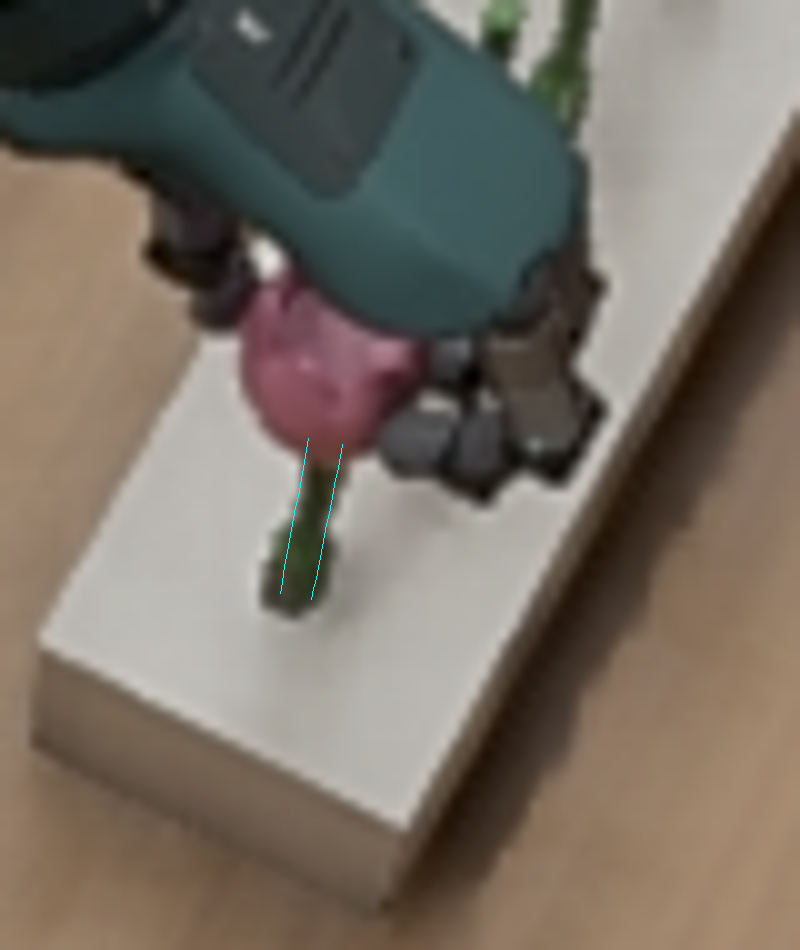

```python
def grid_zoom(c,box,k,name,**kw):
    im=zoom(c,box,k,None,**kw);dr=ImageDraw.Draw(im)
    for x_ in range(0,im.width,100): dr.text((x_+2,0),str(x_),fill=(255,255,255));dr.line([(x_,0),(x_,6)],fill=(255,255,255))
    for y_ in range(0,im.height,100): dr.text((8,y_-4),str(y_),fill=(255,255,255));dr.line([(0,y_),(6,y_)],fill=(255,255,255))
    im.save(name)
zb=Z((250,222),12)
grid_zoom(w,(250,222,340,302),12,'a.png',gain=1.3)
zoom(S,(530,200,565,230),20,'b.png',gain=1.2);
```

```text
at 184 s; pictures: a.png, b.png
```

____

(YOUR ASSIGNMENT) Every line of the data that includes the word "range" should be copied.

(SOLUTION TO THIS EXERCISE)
    for x_ in range(0,im.width,100): dr.text((x_+2,0),str(x_),fill=(255,255,255));dr.line([(x_,0),(x_,6)],fill=(255,255,255))
    for y_ in range(0,im.height,100): dr.text((8,y_-4),str(y_),fill=(255,255,255));dr.line([(0,y_),(6,y_)],fill=(255,255,255))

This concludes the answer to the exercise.